Infowars host and noted conspiracy theorist Alex Jones had an over-the-top meltdown and refused to take responsibility for his role in spreading conspiracy theories about the 2012 Sandy Hook Elementary School shooting, which claimed the lives of 20 students between the ages of six and seven as well as six staff members.
But things took a strange turn after Jones claimed he had personally killed the children.
Jones made the claim during a sit-down interview with online journalist Andrew Callaghan—from YouTube's Channel 5 with Andrew Callaghan—saying he "went in that school, I pulled a gun out, and I shot every one of them myself."
You can hear Jones' remarks in the video below.
When asked if he felt personally responsible for the shooting, Jones said:
"Yes, I killed the children."
"No. I went in that school, I pulled a gun out, and I shot every one of them myself. I am guilty, it’s true."
"Do I feel responsible that someone that played shoot-em-up video games, on a bunch of drugs, went and killed a bunch of kids and then the internet questioned it, and I covered that?"
"I killed the kids."
When Callaghan interjected and shot down Jones' assertion he personally killed the children, Jones doubled down, saying:
"No I did! I killed them, I killed them. I've already admitted it, I killed them, I'm the bad guy, I'm the devil."
Footage of the interview went viral and Jones was swiftly criticized.
A jury decided last month Jones should pay $45 million in damages to Scarlett Lewis and Neil Heslin, whose six-year-old son Jesse Lewis was killed in the mass shooting. For years, Jones suggested the shooting could have been a false flag "staged event" and the victims and families were just "crisis actors."

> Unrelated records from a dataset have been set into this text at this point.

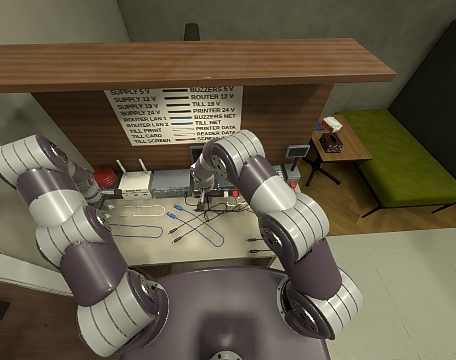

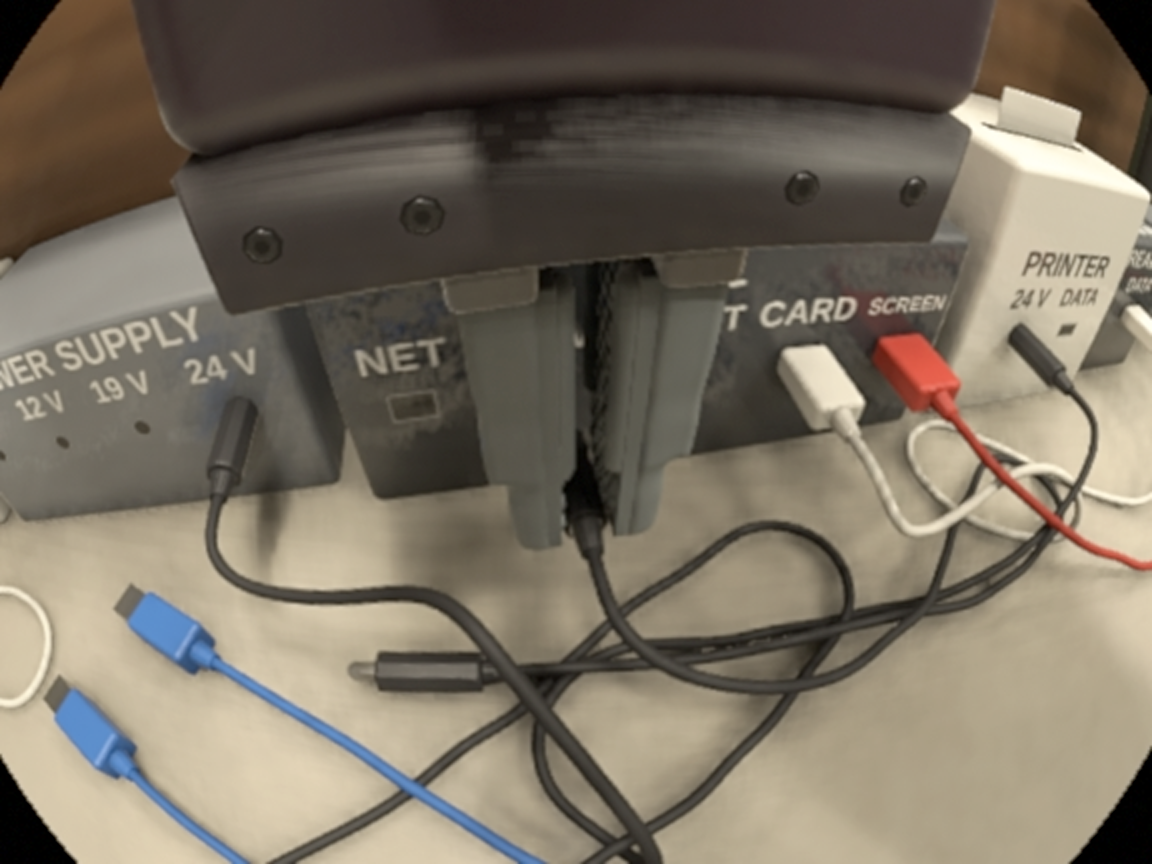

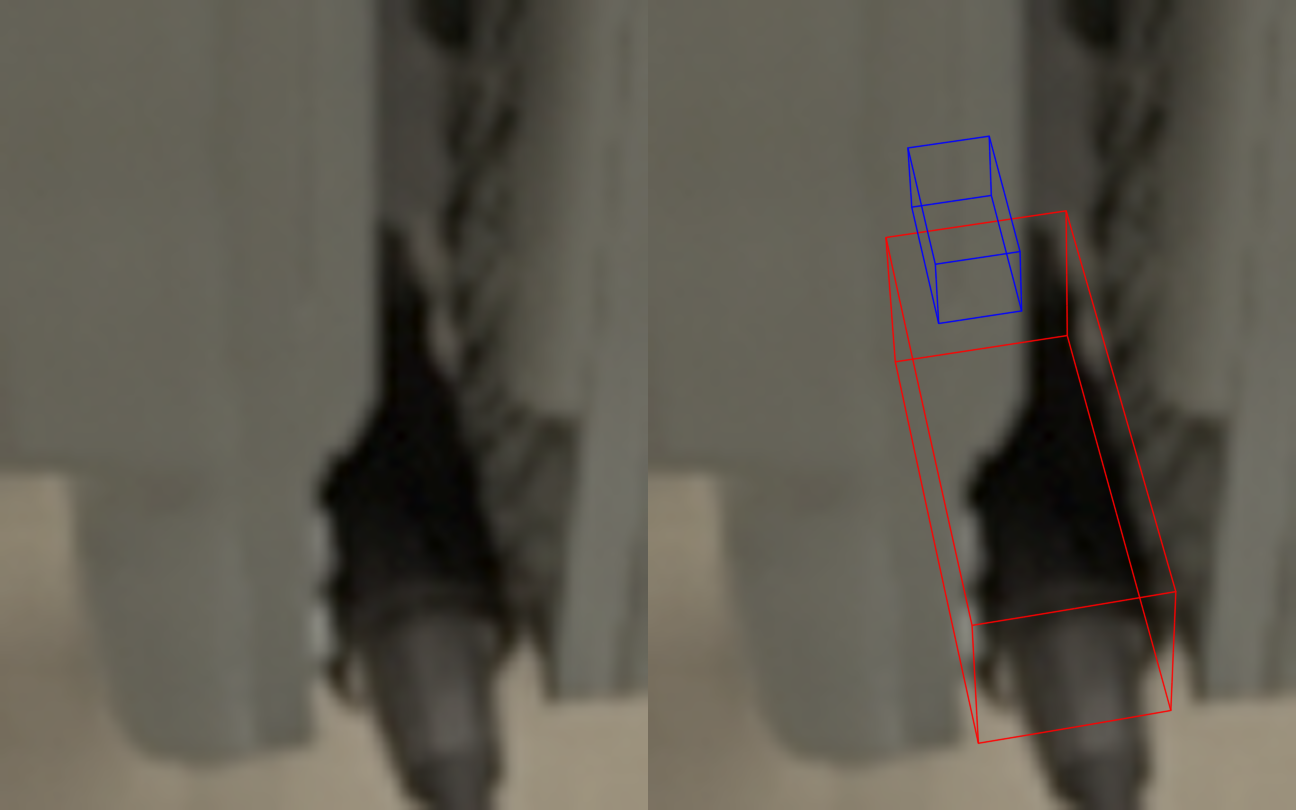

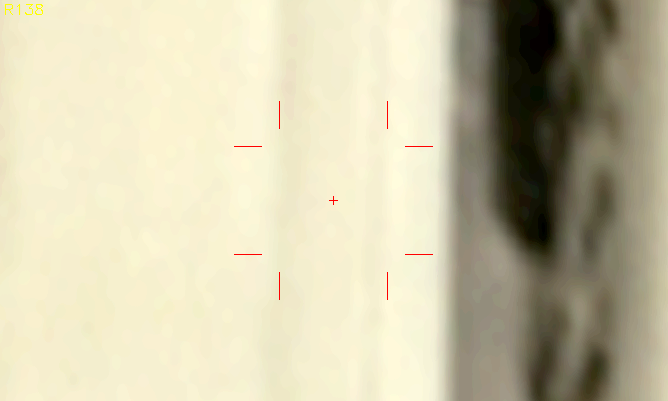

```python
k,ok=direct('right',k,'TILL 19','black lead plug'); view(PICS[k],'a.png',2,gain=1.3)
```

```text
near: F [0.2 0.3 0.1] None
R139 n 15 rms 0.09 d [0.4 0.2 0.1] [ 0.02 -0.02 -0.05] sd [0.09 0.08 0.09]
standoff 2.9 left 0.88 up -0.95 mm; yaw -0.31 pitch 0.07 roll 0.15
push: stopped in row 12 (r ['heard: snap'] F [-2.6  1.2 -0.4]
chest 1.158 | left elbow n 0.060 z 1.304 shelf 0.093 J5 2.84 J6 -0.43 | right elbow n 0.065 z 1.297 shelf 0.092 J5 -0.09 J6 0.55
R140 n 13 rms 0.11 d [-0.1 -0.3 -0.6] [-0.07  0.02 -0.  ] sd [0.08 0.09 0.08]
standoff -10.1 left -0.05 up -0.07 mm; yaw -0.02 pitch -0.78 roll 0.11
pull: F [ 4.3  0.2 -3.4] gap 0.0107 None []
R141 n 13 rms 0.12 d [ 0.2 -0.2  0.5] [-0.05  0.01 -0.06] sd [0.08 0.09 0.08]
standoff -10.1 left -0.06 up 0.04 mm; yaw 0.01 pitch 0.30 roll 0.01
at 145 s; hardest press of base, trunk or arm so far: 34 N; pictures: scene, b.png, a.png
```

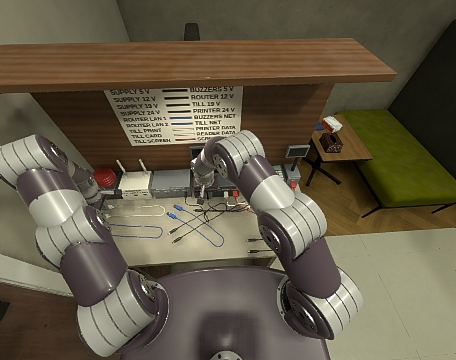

In perhaps the trial's most striking moment, Lewis took the witness stand and declared "my son existed," a repudiation of a man who for years elevated conspiracy theories claiming the shooting never happened.
Lewis looked Jones right in the eye as she took him to task for repeatedly lying about the shooting on his program, saying even though she knows he believed her, "you're going to leave this court house and you're going to say it again on your show."
The Sandy Hook shooting—the deadliest mass shooting at a school in United States history—attracted a seemingly endless number of conspiracy theories about the event.
In April 2018, Jones was sued for defamation by three parents whose children were killed in the shooting. Jones said the shooting was "completely fake" and a "giant hoax" perpetrated by opponents of the Second Amendment.
Last year, Jones was ordered to pay damages and criticized by a judge for failing to hand over documents requested by the courts. In April 2022, three companies affiliated with Jones filed for Chapter 11 protection in U.S. Bankruptcy Court for the Southern District of Texas, according to court documents.
The move was widely perceived as a gambit to avoid paying damages in relation to defamation lawsuits from families of victims of the shooting.
Jones ultimately withdrew his bankruptcy filing.